L'assegno bancario: un titolo di credito a vista
L'assegno bancario (cheque) è un titolo di credito a vista mediante il quale un soggetto traente che detiene una certa somma presso una banca ordina alla banca-trattario di pagare un determinato importo al portatore. La funzione tipica è quella di utilizzare somme disponibili in una banca per effettuare pagamenti a terzi senza utilizzare materialmente denaro. Quindi, si può considerare uno strumento di pagamento alternativo alla moneta legale.
Caratteristiche e funzionamento dell'assegno bancario
Come nella cambiale tratta, l'assegno bancario viene redatto dal traente su appositi moduli prestampati (carnet) forniti dalla banca.
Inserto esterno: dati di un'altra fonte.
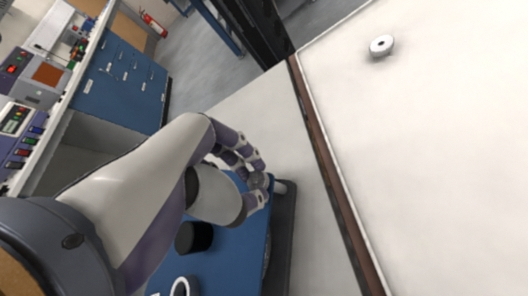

È caratterizzato dalla presenza di tre soggetti figurati: il traente che dà l'ordine di pagamento, il trattario (banca) alla quale l'ordine è rivolto e il prenditore.
Le differenze tra assegno e cambiale
- L'assegno è uno strumento di pagamento mentre la tratta è uno strumento di credito.
- Il trattario deve essere sempre la banca.
- L'assegno non può essere accettato dalla banca (ogni menzione di accettazione verrà considerata come non scritta).
- L'assegno è sempre pagabile a vista.
- Il rapporto di provvista tra traente e la banca può essere costituito da fondi disponibili presso la banca, utilizzabili solo se tra i due soggetti esiste un rapporto di conto corrente.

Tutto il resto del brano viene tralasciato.